For Britain, the crisis in fact began in September 2007, a year before the collapse of Lehman Brothers, when wobbles in the U.S. subprime mortgage market sparked a run on the British bank Northern Rock.
The U.K. discovered it was particularly vulnerable to such a shock. Over the second half of the 20th century, its manufacturing base had largely eroded as its services sector expanded, with financial and professional services and real estate among the key drivers. As the Bank of England put it: “The interconnectedness of global finance meant that the U.K. financial system had become dangerously exposed to the fall-out from the U.S. sub-prime mortgage market.”
The crisis was a “big shock to the U.K.’s broad economic model,” said John Springford, from the Centre for European Reform. Productivity took an immediate hit as exports of financial services plunged. It never fully recovered.
“Productivity before the crash was basically, ‘Can we create lots and lots of debt and generate lots and lots of income on the back of this? Can we invent collateralized debt obligations and trade them in vast volumes?’” said James Meadway, director of the Progressive Economy Forum and a former adviser to Labour’s left-wing former shadow chancellor, John McDonnell.
A post-crash clampdown on City practises had an obvious impact.
“This is a major part of the British economy, so if it’s suddenly not performing the way it used to — for good reasons — things overall are going to look a bit shaky,” Meadway added.
The shock did not contain itself to the economy. In a pattern that would be repeated, and accentuated, in the coming years, it sent shuddering waves through the country’s political system, too.
The 2010 election was fought on how to best repair Britain’s broken economy. In 2009, the U.K. had the second-highest budget deficit in the G7, trailing only the U.S., according to the U.K. government’s own fiscal watchdog, the Office for Budget Responsibility (OBR).

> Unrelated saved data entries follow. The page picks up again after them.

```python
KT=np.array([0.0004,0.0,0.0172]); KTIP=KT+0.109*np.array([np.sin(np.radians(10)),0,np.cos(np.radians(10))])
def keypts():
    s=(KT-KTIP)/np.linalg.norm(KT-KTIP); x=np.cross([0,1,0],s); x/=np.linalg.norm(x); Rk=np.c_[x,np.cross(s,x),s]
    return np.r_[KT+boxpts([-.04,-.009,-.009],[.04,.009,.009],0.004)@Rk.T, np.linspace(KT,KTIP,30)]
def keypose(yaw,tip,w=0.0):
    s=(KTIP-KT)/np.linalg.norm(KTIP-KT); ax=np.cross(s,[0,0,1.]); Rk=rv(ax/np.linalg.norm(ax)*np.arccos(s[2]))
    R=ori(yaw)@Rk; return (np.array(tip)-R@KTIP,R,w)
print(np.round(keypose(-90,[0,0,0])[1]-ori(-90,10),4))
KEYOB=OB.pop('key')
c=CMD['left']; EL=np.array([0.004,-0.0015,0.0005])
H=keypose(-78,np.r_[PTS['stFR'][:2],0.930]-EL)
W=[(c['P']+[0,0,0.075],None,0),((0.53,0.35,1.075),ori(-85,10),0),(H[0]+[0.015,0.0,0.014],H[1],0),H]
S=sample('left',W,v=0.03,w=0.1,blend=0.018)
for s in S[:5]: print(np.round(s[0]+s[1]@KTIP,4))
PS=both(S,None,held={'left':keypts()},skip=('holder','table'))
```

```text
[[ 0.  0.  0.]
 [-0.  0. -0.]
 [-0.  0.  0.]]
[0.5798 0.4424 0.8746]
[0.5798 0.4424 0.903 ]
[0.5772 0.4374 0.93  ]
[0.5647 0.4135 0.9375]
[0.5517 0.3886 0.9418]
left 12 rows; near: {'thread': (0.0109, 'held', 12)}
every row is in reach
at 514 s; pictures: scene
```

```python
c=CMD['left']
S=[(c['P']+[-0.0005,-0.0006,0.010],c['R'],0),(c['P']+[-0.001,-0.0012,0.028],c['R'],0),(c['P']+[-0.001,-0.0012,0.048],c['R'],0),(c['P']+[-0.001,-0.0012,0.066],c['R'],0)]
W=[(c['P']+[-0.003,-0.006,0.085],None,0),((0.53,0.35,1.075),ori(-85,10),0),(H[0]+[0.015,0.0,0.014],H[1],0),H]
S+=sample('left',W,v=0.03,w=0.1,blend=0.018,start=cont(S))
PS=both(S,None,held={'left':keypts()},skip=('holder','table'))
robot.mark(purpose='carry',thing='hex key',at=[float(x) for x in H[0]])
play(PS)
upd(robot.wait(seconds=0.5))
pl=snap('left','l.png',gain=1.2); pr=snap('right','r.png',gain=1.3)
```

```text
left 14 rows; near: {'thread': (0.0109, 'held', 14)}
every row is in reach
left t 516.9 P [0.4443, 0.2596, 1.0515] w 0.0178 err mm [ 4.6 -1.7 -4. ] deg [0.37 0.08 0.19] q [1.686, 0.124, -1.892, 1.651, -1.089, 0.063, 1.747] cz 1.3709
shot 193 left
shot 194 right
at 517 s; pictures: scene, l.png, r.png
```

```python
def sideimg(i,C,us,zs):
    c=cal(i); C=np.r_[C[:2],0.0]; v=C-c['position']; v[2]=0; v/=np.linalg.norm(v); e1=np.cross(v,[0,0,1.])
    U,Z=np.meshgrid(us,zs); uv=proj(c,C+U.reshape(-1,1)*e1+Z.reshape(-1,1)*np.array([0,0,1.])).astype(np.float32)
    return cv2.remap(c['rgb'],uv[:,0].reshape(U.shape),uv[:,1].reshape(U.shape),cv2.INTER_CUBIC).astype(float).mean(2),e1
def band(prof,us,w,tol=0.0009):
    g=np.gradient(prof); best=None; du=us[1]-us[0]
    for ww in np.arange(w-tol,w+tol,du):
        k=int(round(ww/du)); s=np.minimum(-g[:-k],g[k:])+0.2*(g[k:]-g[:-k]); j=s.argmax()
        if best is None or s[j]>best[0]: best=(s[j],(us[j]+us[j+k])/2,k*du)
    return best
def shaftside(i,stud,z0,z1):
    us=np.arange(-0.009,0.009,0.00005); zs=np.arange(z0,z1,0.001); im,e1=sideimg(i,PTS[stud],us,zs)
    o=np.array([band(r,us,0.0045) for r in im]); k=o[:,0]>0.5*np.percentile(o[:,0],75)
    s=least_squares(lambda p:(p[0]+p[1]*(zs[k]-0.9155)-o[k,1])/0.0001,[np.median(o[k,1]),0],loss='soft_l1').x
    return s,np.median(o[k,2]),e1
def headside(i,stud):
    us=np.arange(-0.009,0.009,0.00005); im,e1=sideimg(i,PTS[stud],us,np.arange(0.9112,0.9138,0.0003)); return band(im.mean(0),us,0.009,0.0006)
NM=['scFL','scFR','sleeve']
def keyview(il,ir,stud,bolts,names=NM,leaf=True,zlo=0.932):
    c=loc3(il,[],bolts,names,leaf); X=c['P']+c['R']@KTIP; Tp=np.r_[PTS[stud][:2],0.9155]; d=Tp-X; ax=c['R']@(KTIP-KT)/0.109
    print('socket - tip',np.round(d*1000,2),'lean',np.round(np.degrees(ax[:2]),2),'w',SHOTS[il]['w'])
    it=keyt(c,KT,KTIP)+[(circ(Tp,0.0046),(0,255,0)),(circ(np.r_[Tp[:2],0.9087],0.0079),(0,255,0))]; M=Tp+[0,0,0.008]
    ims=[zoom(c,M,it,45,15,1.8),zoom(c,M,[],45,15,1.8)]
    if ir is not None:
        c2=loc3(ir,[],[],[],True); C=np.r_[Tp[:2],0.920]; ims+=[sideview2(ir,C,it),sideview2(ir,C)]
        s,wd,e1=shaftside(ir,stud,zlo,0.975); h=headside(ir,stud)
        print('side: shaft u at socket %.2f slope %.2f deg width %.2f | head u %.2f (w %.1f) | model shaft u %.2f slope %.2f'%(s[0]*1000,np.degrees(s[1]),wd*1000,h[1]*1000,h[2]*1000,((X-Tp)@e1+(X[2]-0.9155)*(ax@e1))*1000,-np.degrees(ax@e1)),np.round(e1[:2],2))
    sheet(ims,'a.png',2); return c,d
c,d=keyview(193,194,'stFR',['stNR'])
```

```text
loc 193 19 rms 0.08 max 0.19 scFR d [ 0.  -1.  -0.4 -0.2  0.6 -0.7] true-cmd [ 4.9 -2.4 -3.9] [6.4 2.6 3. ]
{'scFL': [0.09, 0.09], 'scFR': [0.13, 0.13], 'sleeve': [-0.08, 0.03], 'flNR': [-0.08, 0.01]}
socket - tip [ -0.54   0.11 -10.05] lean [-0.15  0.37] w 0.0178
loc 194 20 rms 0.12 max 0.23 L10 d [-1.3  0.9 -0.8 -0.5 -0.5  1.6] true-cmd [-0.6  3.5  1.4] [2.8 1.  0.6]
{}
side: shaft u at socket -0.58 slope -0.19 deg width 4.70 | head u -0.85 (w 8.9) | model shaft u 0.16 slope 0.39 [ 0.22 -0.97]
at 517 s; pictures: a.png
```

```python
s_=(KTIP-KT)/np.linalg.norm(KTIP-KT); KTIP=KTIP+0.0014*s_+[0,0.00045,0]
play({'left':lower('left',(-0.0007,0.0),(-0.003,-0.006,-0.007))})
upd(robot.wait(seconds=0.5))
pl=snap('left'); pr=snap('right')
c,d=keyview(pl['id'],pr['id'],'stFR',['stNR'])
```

The Conservative manifesto declared “our economy is overwhelmed by debt,” and promised to close the U.K.’s mounting budget deficit in five years with sharp public sector cuts. The incumbent Labour government responded by pledging to halve the deficit by 2014 with “deeper and tougher” cuts in public spending than the significant reductions overseen by former Conservative Prime Minister Margaret Thatcher in the 1980s.
The election returned a hung parliament, with the Conservatives entering into a coalition with the Liberal Democrats. The age of austerity was ushered in.
Austerity nation
Defenders of then-Chancellor George Osborne’s austerity program insist it saved Britain from the sort of market-led calamity witnessed this fall, and put the U.K. economy in a condition to weather subsequent global crises such as the COVID-19 pandemic and the fallout from the war in Ukraine.
“That hard work made policies like furlough and the energy price cap possible,” said Rupert Harrison, one of Osborne’s closest Treasury advisers.
Pointing to the brutal market response to Truss’ freewheeling economic plans, Harrison praised the “wisdom” of the coalition in prioritizing tackling the U.K.’s debt-GDP ratio. “You never know when you will be vulnerable to a loss of credibility,” he noted.
But Osborne’s detractors argue austerity — which saw deep cuts to community services such as libraries and adult social care; courts and prisons services; road maintenance; the police and so much more — also stripped away much of the U.K.’s social fabric, causing lasting and profound economic damage. A recent study claimed austerity was responsible for hundreds of thousands of excess deaths.
Under Osborne’s plan, three-quarters of the fiscal consolidation was to be delivered by spending cuts. With the exception of the National Health Service, schools and aid spending, all government budgets were slashed; public sector pay was frozen; taxes (mainly VAT) rose.
But while the government came close to delivering its fiscal tightening target for 2014-15, “the persistent underperformance of productivity and real GDP over that period meant the deficit remained higher than initially expected,” the OBR said. By his own measure, Osborne had failed, and was forced to push back his deficit-elimination target further. Austerity would have to continue into the second half of the 2010s.
Many economists contend that the fiscal belt-tightening sucked demand out of the economy and worsened Britain’s productivity crisis by stifling investment. “That certainly did hit U.K. growth and did some permanent damage,” said King’s College London’s Portes.
“If that investment isn’t there, other people start to find it less attractive to open businesses,” former Labour aide Meadway added. “If your railways aren’t actually very good … it does add up to a problem for businesses.”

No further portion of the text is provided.